Мне игрища твои уже не по плечу –

я вмерзла в толщу льда и там окаменела.

Мне снится, будто я в апреле, я лечу

не птицей, не лягушкой, – веточкой омелы…

Как с торгашами я устала воевать!

Где нету духа, там – ни родины, ни сына.

Возможно, ты отец, но родина – не мать,

не мачеха, а так, невнятная чужбина.

Докембрий декабря, я так его леплю,

единственного, так, как хоровод снежинок

холодный лепит снег, и я его люблю,

спасая от беды, страхуя от ошибок.

 

* * *

 

На перекрестье света окон двух –

загадочнее всех церковных таинств –

в который раз я укрепляю дух,

вернее, укрепить его пытаюсь.

Как мне спастись от юношеских дум,

куда мне от экземы этой деться?

Не облегчают душу и недуг

ни детства косолапого соседство,

ни луга буколический пейзаж

вдоль берега, к которому не сплавать

от берега, на коем только пляж

(на кой он мне, безродной и бесславной?),

ни сада плодоносная пора,

его открыто дышащие поры,

и ни дождя весёлый тарарам,

подхваченный зелёным косогором

с неистовством и жадностью двух тел,

дорвавшихся до ласки – наконец-то,

ни гром, который важно продудел

музыкою классической, немецкой.

Под перестрелкой молний в окнах двух,

как под огнём родительских проклятий,

мне б выстоять!
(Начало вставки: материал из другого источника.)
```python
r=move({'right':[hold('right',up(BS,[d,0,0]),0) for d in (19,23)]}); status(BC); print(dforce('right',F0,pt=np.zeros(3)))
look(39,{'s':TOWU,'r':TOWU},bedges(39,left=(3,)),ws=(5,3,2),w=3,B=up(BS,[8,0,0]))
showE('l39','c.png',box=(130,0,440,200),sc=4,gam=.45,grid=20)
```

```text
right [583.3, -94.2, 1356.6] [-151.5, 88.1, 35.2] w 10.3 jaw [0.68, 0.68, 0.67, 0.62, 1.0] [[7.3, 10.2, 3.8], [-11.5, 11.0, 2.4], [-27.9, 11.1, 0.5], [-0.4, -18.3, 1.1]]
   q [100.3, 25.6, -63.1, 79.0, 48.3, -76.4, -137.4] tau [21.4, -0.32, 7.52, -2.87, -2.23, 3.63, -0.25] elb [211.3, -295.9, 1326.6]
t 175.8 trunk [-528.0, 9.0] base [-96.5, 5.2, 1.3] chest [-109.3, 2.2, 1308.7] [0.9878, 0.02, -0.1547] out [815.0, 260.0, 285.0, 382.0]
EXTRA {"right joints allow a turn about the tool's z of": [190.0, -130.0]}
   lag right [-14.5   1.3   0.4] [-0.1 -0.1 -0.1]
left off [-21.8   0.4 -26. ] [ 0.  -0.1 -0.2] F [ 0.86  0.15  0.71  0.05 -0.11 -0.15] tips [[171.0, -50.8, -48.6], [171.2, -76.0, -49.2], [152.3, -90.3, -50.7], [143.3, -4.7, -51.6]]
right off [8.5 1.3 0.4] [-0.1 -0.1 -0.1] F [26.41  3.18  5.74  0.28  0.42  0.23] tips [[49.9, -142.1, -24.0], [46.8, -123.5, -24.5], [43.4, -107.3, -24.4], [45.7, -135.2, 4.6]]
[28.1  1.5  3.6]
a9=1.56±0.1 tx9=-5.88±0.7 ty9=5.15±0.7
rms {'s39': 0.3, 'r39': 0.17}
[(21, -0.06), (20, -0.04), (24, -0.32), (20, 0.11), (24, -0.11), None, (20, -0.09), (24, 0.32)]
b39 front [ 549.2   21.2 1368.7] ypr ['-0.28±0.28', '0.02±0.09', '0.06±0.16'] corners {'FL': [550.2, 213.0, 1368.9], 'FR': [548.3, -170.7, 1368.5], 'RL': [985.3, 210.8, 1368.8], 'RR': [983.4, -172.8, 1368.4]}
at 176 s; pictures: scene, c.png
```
Надежда, боль, испуг

сцепились так во мне, что не разъять их.

 

* * *

 

Как старый друг тебе

позолотил пилюлю –

в осенней полутьме

вдруг вспыхнуло июлем.

Свет долго созревал

и тёплый, жёлтый, чистый,

из серых туч упал,

как хлебный сноп лучистый.

Поверилось, что – вот,

и жизнь пойдёт сначала.

Судьба моя, как плот,

куда-нибудь причалит.

И после всех крутых

кружений по стремнине –

земная твердь, цветы,

и смерти нет в помине.

 

Всё-таки жизнь

 

Когда б вы знали, из какого сора…

А. Ахматова

 

…терпенья терапия. Крен ремонта.

Электросети местной слабый свет.

Настойка валерианы, и в Торонто,

поскольку визы нет, не купленный билет.

Мне некого любить. Любовь – литература,

а жизнь – она есть быт, и грязи с пылью микст.

Мне некуда спешить, ямщик, напейся сдуру,

и лошади твои, и сам ты – только текст.

Зелёной вазы крик неслышный, красным розам

в цвет красный стул, июльской полумглой

отполированный. В тяжёлых летних грозах

забрезжил выход, мне подсказанный метлой.

К чему любить? Ведь сколько ни старайся

по-человечьи жить, убьют, а не дадут.

Мети метла, лети, перо. Смиряйся

с осколками часов, с песчинками минут.

А всё-таки есть жизнь в последствиях ремонта,

коль, мимикрируя под разный пёстрый хлам,

под высохший цветок, под сумрак заоконный

являются стихи, пусть с горем пополам.

 

* * *

 

Когда кошачьи страсти пищевод

сжимают цепкой лапкой – мама миа!

Гурман, вдруг призадумавшись, и тот –

оставит на столе лангусты с пивом.

Когда миндаль в Крыму давно цветёт,

а здесь, в Москве едва набухли почки,

по вечерам родителей гнетёт

воспоминанье о проделках дочки –

я отрекаюсь от любви к тебе!

Я отошла, я попросту забыла

зудящий зной. Как море в ноябре,

к романам и изменам я остыла.

Не то, чтоб твоя холодность была

виной тому и твой отказ от встречи –

а просто жизнь безвыходна и зла.

Не то что бьёт, но – придушила крепче.

 

Ворона

 

Какие острые, железные

края у крыш…

Ну что ты каркаешь так бешено? –

ворона? Кыш!

Эдгарова зараза, классика,

английский сплин

встал агрессивной серой массою

у наших спин.

Не оглянуться б! Не оглядываться:

посмотришь – съест.

И никуда уже не спрятаться

от общих мест.

От понедельников, от праздности,

от снов пустых,

тяжёлых, липких слов за пазухой,

что бьют под дых!

…и слишком нежное, поранилось

 о крыш края

 беспомощное небо. Рваная

 рана-заря

 горьмя горит,

лишившись, мается,

каких корпускл?

Наверное, так полагается –

за взлётом – спуск.

Ворона в клюве всё ворочает,

картавя, «эр».

А мы дождёмся, знай, пророчица,

прекрасных эр!

А это всё погода, матушка.

Лети-ка прочь!

Коси за горизонтом радужкой

с отливом в ночь…

 

Нидерландский пейзаж

 

Пейзаж, как на картинах нидерландских художников:

справа и слева – чёрные силуэты деревьев.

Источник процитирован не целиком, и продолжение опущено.